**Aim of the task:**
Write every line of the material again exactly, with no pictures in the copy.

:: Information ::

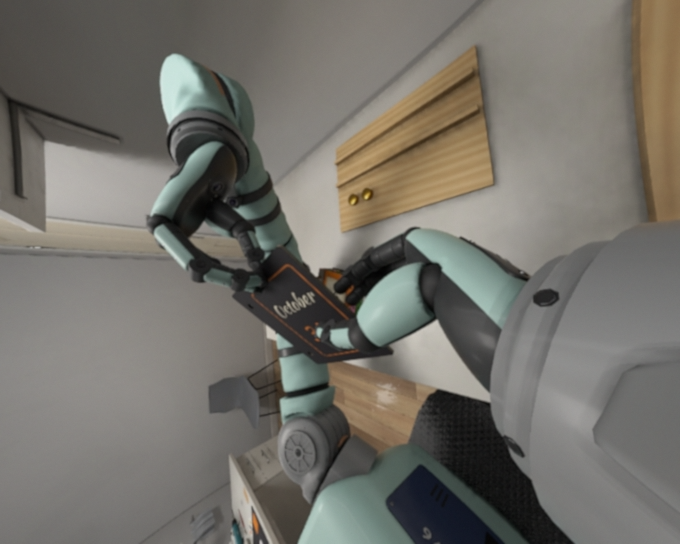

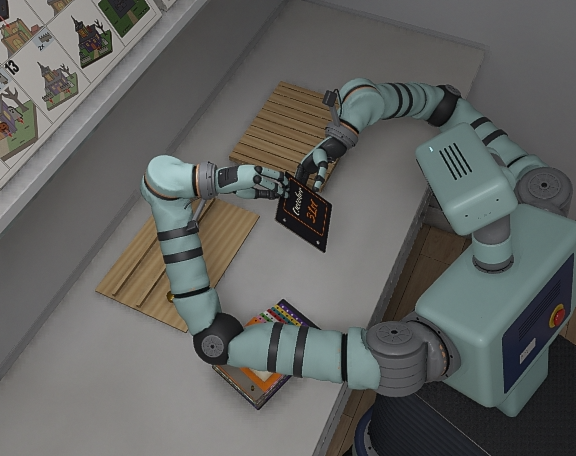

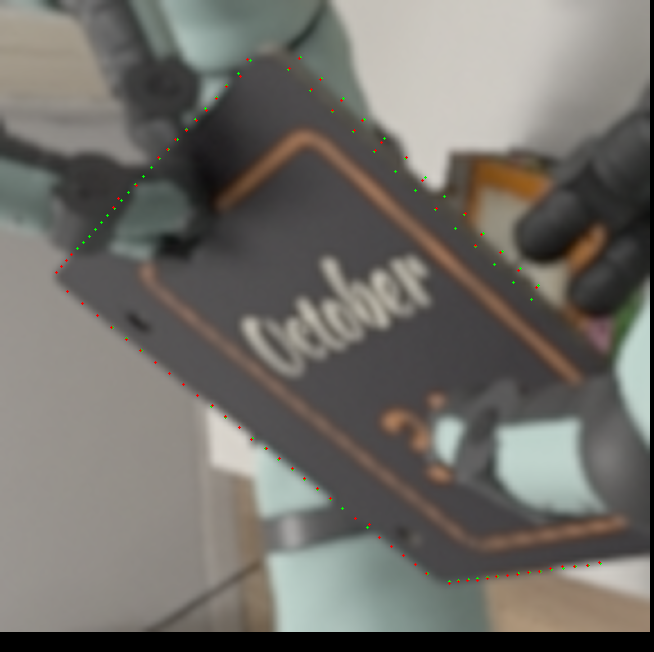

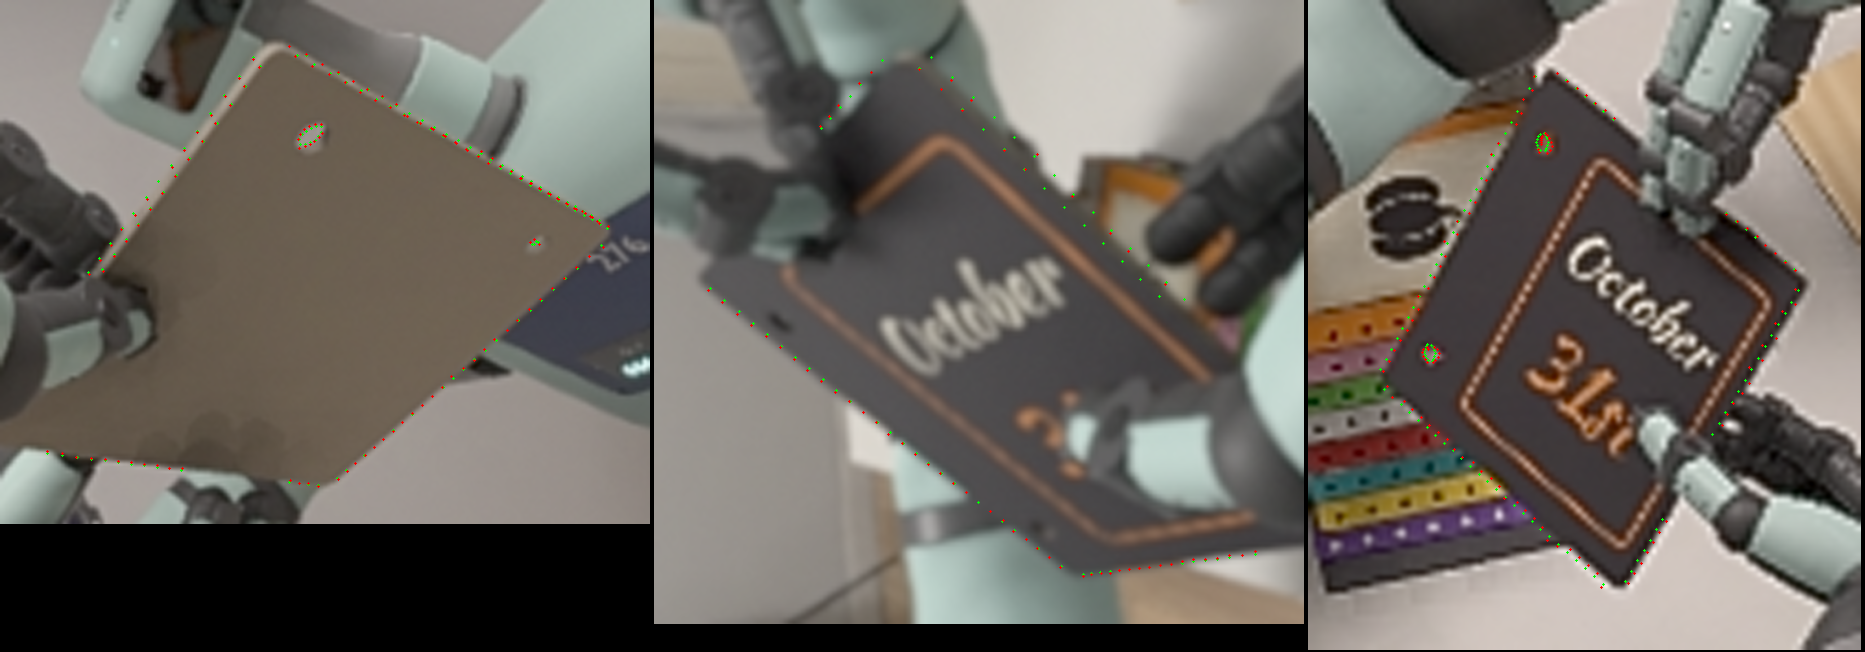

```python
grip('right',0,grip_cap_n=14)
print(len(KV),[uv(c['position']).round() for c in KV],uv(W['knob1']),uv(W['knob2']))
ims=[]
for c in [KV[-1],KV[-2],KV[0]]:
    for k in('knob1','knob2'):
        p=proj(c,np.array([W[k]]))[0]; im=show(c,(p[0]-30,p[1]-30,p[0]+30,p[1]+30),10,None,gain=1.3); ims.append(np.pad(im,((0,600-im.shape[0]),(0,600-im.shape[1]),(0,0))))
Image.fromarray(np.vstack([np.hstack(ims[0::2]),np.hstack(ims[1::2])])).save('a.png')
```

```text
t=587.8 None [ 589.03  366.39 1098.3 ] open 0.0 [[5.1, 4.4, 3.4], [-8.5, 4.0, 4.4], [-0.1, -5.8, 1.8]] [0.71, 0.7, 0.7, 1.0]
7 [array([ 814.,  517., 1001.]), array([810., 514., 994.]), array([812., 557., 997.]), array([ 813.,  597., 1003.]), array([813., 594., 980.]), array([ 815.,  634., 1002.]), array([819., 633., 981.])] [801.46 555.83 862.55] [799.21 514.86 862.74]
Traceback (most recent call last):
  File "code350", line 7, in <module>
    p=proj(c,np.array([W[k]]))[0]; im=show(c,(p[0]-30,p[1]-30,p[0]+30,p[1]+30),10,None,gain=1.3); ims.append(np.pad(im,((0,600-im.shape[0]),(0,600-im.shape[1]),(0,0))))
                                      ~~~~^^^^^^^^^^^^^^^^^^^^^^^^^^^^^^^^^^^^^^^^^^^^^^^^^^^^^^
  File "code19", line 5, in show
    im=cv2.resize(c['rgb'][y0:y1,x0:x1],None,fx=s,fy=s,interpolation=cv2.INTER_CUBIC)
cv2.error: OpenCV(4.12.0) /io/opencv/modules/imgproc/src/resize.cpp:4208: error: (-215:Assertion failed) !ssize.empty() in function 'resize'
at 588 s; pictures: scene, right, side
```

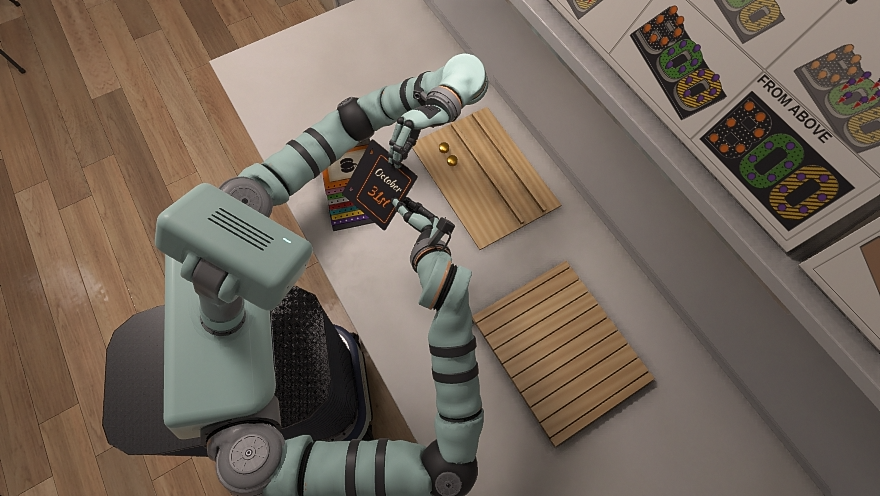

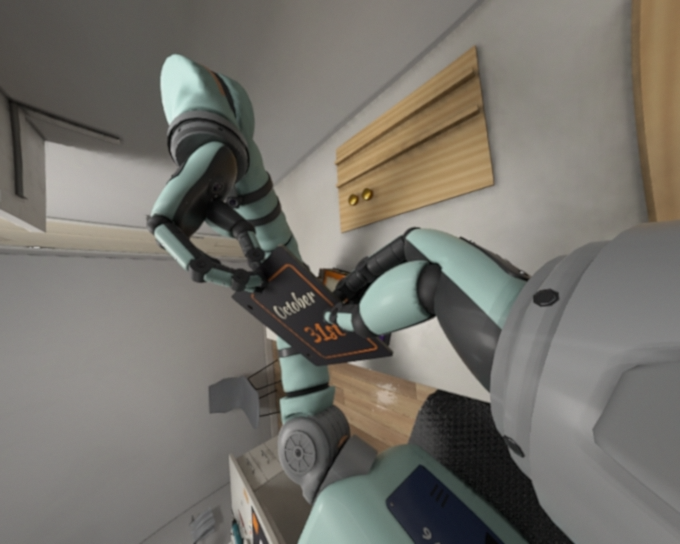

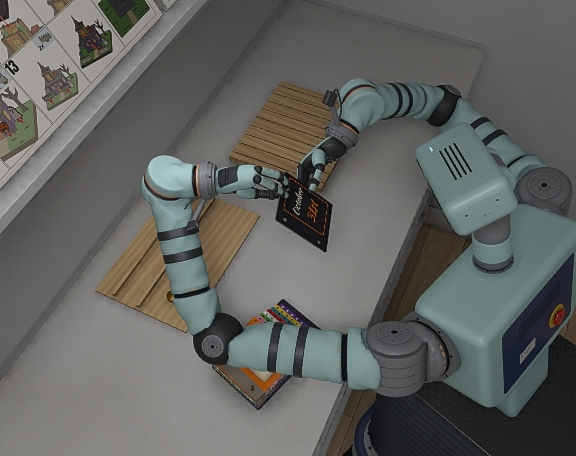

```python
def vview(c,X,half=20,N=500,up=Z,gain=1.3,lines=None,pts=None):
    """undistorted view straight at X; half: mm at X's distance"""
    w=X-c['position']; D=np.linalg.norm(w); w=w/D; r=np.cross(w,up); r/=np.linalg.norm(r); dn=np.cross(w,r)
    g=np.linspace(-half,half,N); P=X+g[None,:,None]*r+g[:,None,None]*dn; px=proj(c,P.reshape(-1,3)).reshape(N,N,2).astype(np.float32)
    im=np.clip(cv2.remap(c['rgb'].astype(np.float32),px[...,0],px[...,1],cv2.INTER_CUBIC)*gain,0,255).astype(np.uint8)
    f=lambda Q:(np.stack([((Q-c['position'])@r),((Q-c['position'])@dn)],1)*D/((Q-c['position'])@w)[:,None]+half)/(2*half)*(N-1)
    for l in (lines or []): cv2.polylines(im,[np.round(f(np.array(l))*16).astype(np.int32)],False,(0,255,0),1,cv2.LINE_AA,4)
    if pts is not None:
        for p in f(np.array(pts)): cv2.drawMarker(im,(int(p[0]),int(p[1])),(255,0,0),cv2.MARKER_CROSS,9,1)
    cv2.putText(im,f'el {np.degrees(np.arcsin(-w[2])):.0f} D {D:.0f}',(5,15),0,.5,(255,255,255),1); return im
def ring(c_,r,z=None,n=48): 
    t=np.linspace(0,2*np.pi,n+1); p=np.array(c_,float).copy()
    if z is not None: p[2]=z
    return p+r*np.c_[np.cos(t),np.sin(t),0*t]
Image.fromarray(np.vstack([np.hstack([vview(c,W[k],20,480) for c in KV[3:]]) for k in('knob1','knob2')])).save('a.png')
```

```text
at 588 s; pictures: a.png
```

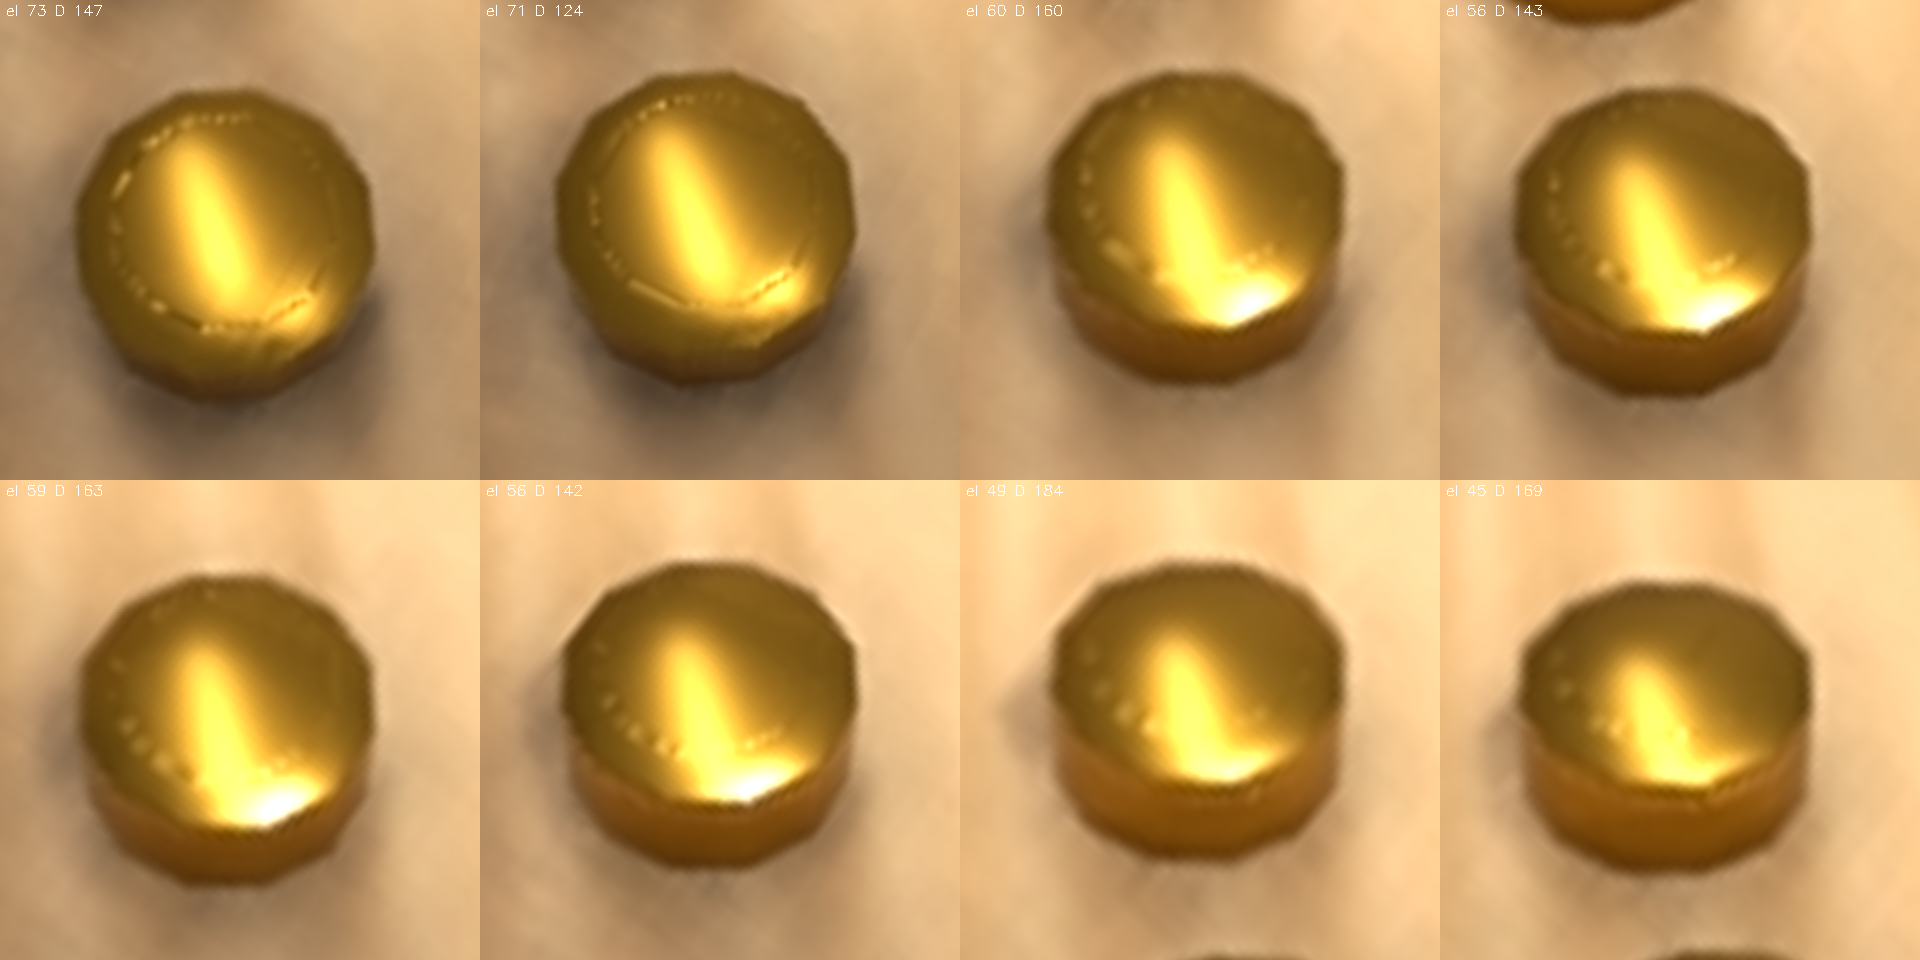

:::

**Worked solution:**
```python
grip('right',0,grip_cap_n=14)
print(len(KV),[uv(c['position']).round() for c in KV],uv(W['knob1']),uv(W['knob2']))
ims=[]
for c in [KV[-1],KV[-2],KV[0]]:
    for k in('knob1','knob2'):
        p=proj(c,np.array([W[k]]))[0]; im=show(c,(p[0]-30,p[1]-30,p[0]+30,p[1]+30),10,None,gain=1.3); ims.append(np.pad(im,((0,600-im.shape[0]),(0,600-im.shape[1]),(0,0))))
Image.fromarray(np.vstack([np.hstack(ims[0::2]),np.hstack(ims[1::2])])).save('a.png')
```

```text
t=587.8 None [ 589.03  366.39 1098.3 ] open 0.0 [[5.1, 4.4, 3.4], [-8.5, 4.0, 4.4], [-0.1, -5.8, 1.8]] [0.71, 0.7, 0.7, 1.0]
7 [array([ 814.,  517., 1001.]), array([810., 514., 994.]), array([812., 557., 997.]), array([ 813.,  597., 1003.]), array([813., 594., 980.]), array([ 815.,  634., 1002.]), array([819., 633., 981.])] [801.46 555.83 862.55] [799.21 514.86 862.74]
Traceback (most recent call last):
  File "code350", line 7, in <module>
    p=proj(c,np.array([W[k]]))[0]; im=show(c,(p[0]-30,p[1]-30,p[0]+30,p[1]+30),10,None,gain=1.3); ims.append(np.pad(im,((0,600-im.shape[0]),(0,600-im.shape[1]),(0,0))))
                                      ~~~~^^^^^^^^^^^^^^^^^^^^^^^^^^^^^^^^^^^^^^^^^^^^^^^^^^^^^^
  File "code19", line 5, in show
    im=cv2.resize(c['rgb'][y0:y1,x0:x1],None,fx=s,fy=s,interpolation=cv2.INTER_CUBIC)
cv2.error: OpenCV(4.12.0) /io/opencv/modules/imgproc/src/resize.cpp:4208: error: (-215:Assertion failed) !ssize.empty() in function 'resize'
at 588 s; pictures: scene, right, side
```




```python
def vview(c,X,half=20,N=500,up=Z,gain=1.3,lines=None,pts=None):
    """undistorted view straight at X; half: mm at X's distance"""
    w=X-c['position']; D=np.linalg.norm(w); w=w/D; r=np.cross(w,up); r/=np.linalg.norm(r); dn=np.cross(w,r)
    g=np.linspace(-half,half,N); P=X+g[None,:,None]*r+g[:,None,None]*dn; px=proj(c,P.reshape(-1,3)).reshape(N,N,2).astype(np.float32)
    im=np.clip(cv2.remap(c['rgb'].astype(np.float32),px[...,0],px[...,1],cv2.INTER_CUBIC)*gain,0,255).astype(np.uint8)
    f=lambda Q:(np.stack([((Q-c['position'])@r),((Q-c['position'])@dn)],1)*D/((Q-c['position'])@w)[:,None]+half)/(2*half)*(N-1)
    for l in (lines or []): cv2.polylines(im,[np.round(f(np.array(l))*16).astype(np.int32)],False,(0,255,0),1,cv2.LINE_AA,4)
    if pts is not None:
        for p in f(np.array(pts)): cv2.drawMarker(im,(int(p[0]),int(p[1])),(255,0,0),cv2.MARKER_CROSS,9,1)
    cv2.putText(im,f'el {np.degrees(np.arcsin(-w[2])):.0f} D {D:.0f}',(5,15),0,.5,(255,255,255),1); return im
def ring(c_,r,z=None,n=48): 
    t=np.linspace(0,2*np.pi,n+1); p=np.array(c_,float).copy()
    if z is not None: p[2]=z
    return p+r*np.c_[np.cos(t),np.sin(t),0*t]
Image.fromarray(np.vstack([np.hstack([vview(c,W[k],20,480) for c in KV[3:]]) for k in('knob1','knob2')])).save('a.png')
```

```text
at 588 s; pictures: a.png
```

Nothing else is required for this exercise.